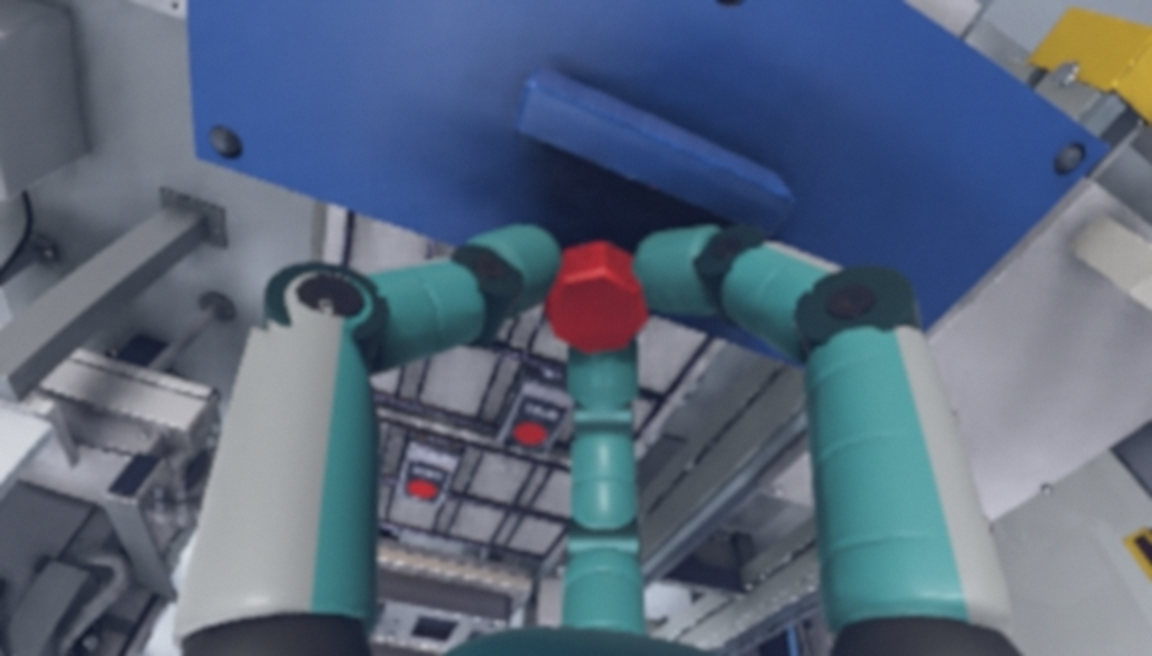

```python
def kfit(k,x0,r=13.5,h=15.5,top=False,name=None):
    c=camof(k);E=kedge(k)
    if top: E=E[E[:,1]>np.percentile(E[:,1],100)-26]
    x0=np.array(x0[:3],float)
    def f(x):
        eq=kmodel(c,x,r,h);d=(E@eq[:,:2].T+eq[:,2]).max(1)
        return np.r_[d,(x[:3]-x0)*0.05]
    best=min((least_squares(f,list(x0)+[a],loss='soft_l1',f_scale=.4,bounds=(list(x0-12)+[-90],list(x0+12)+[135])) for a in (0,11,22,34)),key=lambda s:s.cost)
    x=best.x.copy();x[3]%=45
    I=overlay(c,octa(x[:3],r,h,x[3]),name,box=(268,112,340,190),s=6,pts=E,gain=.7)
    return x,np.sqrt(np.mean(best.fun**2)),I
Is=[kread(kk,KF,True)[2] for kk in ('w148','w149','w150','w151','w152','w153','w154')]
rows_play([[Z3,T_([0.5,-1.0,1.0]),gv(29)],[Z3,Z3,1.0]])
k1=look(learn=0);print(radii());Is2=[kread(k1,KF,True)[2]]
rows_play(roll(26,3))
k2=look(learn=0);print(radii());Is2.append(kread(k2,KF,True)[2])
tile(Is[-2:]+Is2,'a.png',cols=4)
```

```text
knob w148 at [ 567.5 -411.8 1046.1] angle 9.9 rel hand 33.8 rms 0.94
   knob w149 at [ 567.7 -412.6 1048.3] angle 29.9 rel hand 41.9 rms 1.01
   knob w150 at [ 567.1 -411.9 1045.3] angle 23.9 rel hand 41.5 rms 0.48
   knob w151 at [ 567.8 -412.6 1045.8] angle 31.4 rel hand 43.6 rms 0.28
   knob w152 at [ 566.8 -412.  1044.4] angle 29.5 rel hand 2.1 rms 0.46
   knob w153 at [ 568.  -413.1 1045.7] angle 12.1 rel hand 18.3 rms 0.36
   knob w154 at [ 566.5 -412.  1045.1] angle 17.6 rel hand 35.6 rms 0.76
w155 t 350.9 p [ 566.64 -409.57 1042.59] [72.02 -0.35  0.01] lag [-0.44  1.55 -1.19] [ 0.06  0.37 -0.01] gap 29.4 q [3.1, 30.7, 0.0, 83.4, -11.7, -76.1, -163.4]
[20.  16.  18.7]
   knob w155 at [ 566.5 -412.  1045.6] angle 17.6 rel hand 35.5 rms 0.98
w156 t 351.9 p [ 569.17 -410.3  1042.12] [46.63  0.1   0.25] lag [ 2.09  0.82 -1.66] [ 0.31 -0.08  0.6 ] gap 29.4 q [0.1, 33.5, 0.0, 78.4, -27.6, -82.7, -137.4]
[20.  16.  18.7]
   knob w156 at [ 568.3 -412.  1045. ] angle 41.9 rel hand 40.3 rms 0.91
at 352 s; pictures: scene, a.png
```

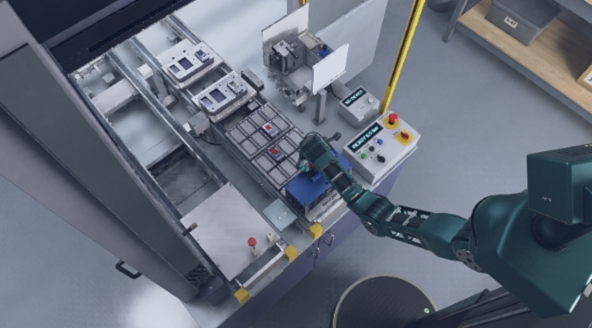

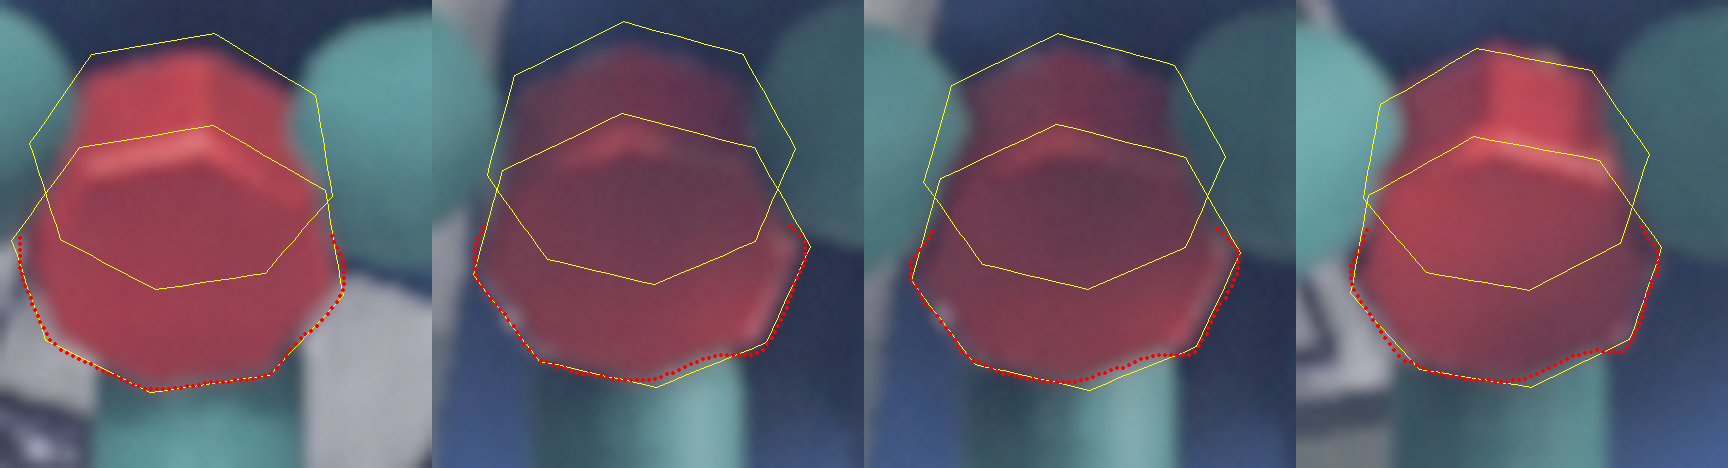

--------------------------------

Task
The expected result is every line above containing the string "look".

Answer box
k1=look(learn=0);print(radii());Is2=[kread(k1,KF,True)[2]]
k2=look(learn=0);print(radii());Is2.append(kread(k2,KF,True)[2])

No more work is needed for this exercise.